A .dokkimi/ folder contains YAML or JSON files that describe your test environment and assertions:

name: author-publish-flow
items:
  - $ref: ../shared/web-app.yaml
  - $ref: ../shared/api-gateway.yaml
  - $ref: ../shared/post-service.yaml
  - $ref: ../shared/postgres-db.yaml
  - $ref: ../shared/mock-auth0-jwks.yaml

tests:
  - name: Publish a post through the UI
    steps:
      # Drive the browser through the publish flow
      - name: Create and publish a post
        action:
          type: ui
          target: web-app
          steps:
            - visit: /posts/new
            - type:
                selector: '#title'
                text: 'My new post'
            - click: '[data-testid="publish-btn"]'
            - waitFor: '[data-testid="success-toast"]'
            - screenshot: post-published
        assertions:
          # Verify the API call went through correctly
          - match:
              path: '$.traffic'
              where:
                - path: '$$.origin'
                  operator: eq
                  value: web-app
                - path: '$$.request.method'
                  operator: eq
                  value: POST
                - path: '$$.request.url'
                  operator: contains
                  value: api-gateway/v1/posts
              count: 1
            assertions:
              - path: '$.match.response.status'
                operator: eq
                value: 201

      # Confirm it was persisted
      - name: Verify post in database
        action:
          type: dbQuery
          database: postgres-db
          query: "SELECT title FROM posts WHERE title = 'My new post'"
        assertions:
          - assertions:
              - path: $.response.data[0].title
                operator: eq
                value: My new post

This single definition spins up a web app, API gateway, post service, Postgres database, and an Auth0 mock — then drives a browser through the publish flow, asserts on the inter-service HTTP call, and verifies the data was written to the database.

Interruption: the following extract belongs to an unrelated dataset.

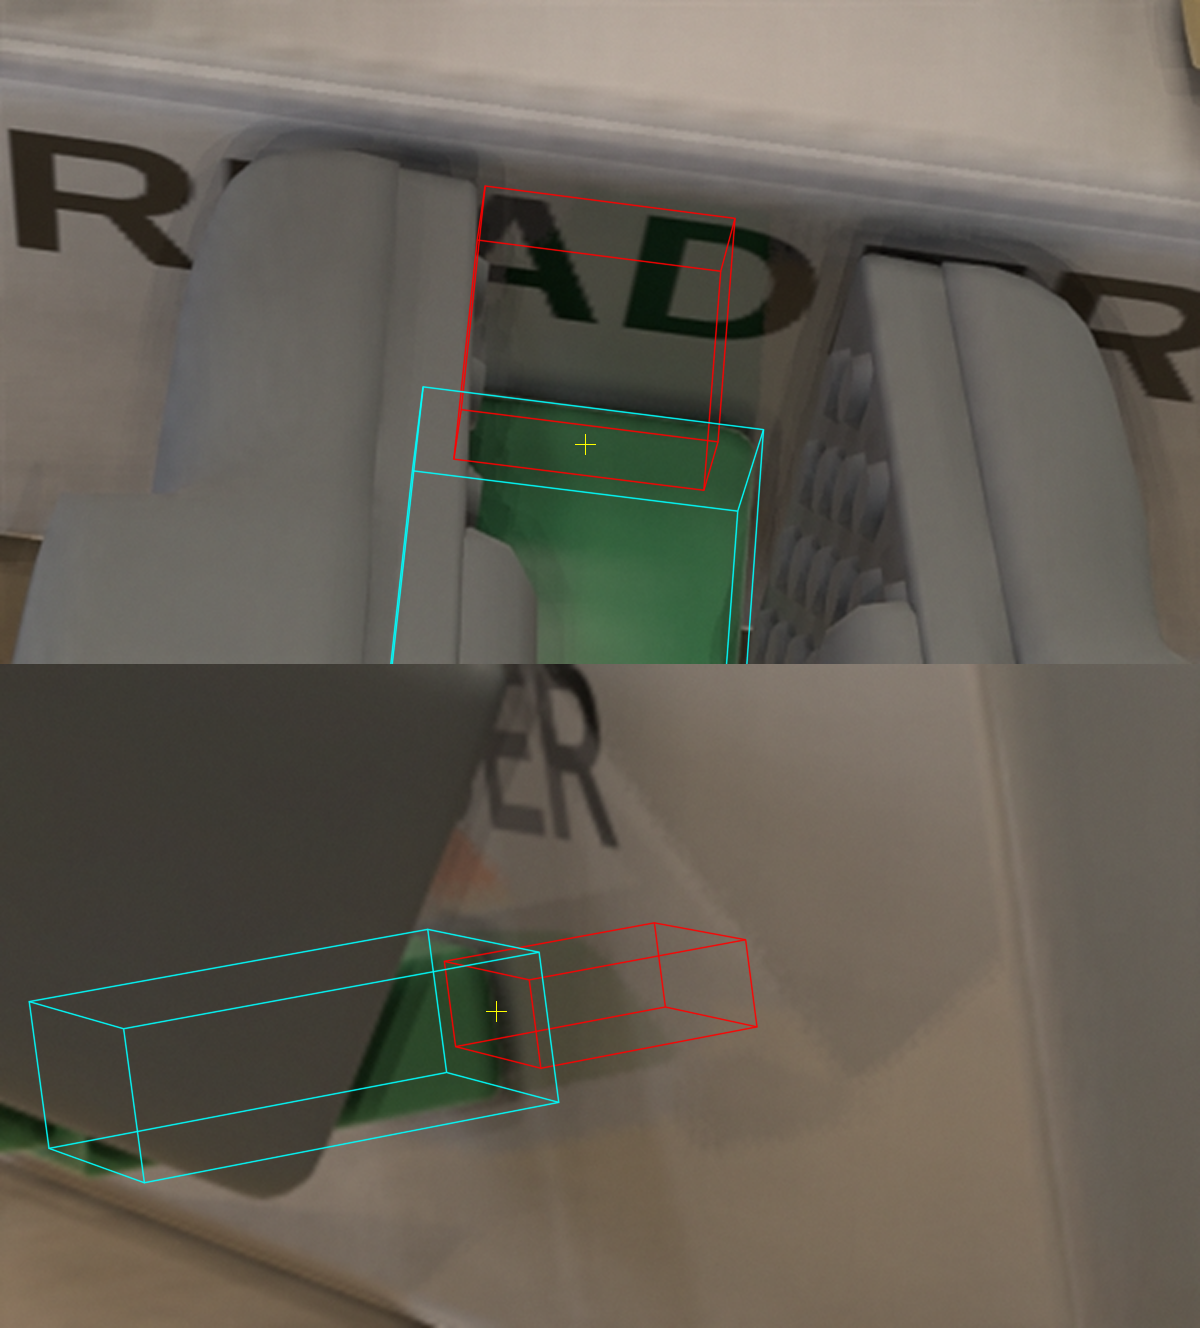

Services are defined as shared fragments and referenced with $ref — write once, reuse across all your test definitions. Refs are recursive: a fragment can $ref another fragment, building up inheritance chains with overrides at each level.

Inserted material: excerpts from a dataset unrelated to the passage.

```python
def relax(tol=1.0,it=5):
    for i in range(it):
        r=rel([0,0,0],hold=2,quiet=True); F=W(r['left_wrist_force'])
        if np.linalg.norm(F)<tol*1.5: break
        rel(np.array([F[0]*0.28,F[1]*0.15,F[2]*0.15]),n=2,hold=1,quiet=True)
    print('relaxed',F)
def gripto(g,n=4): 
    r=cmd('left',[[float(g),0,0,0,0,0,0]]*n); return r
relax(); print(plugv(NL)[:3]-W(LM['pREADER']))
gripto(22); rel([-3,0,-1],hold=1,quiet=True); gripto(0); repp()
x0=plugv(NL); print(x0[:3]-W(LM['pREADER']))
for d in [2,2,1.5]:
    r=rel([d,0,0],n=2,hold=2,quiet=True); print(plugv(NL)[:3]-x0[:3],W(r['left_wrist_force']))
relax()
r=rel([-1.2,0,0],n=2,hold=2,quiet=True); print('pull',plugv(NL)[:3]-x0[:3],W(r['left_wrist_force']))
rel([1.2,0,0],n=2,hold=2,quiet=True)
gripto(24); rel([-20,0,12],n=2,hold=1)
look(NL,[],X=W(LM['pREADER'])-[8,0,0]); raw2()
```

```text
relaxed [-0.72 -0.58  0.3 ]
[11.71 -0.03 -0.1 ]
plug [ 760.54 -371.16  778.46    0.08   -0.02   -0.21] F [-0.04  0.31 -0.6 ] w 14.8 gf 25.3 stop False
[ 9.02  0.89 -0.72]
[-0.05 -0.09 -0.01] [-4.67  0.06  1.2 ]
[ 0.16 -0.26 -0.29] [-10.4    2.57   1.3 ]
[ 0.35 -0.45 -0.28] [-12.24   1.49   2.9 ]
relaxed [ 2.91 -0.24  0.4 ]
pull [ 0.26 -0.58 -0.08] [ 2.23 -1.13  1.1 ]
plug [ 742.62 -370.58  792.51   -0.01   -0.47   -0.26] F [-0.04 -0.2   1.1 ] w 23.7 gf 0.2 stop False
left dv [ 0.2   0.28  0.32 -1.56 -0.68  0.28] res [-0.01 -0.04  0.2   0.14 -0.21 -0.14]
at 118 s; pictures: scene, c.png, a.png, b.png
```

# .dokkimi/shared/api-gateway.yaml
type: SERVICE
name: api-gateway
image: ${{REGISTRY}}/api-gateway:${{IMAGE_TAG}}
port: 3000
healthCheck: /health
env:
  - name: DATABASE_URL
    value: postgresql://dokkimi:dokkimi@postgres-db:5432/dokkimi
  - name: USER_SERVICE_URL
    value: http://user-service:3000

Image tags and other values can be centralized in .dokkimi/config.yaml using ${{VAR}} syntax — change once, apply everywhere. Definition-level variables can also be used in item fields with {{VAR}} syntax, letting you share passwords, hostnames, and other values across items without duplication.

Commands

| Command | Description | | --------------------------- | ------------------------------------------------- | | dokkimi init | Scaffold a .dokkimi/ folder with examples | | dokkimi run [target] | Run definition(s) and stream results | | dokkimi validate [target] | Validate definitions without running | | dokkimi inspect | Inspect traffic logs from the last run | | dokkimi baselines | Review and approve pending visual baselines | | dokkimi dump | Export last run as JSON for AI-assisted debugging | | dokkimi junit | Generate a JUnit XML report from a test run | | dokkimi stop | Stop the current test run | | dokkimi doctor | Check prerequisites and system health | | dokkimi mcp | Start the MCP server (auto-registered on install) | | dokkimi status | Show whether Dokkimi is running | | dokkimi clean | Stop all instances and clean up resources | | dokkimi config | View and edit Dokkimi settings | | dokkimi reboot | Restart Dokkimi services | | dokkimi uninstall | Remove Dokkimi from your system | | dokkimi version | Show installed version |

The [target] argument is flexible — pass a directory, a specific file, a glob pattern, or a substring to match definition names.

Documentation

Full reference for writing .dokkimi/ definition files: ~/.dokkimi/dokkimi-instructions.md (installed automatically on first run).

License

Elastic License 2.0 — free to use, modify, and distribute. Cannot be offered as a managed service.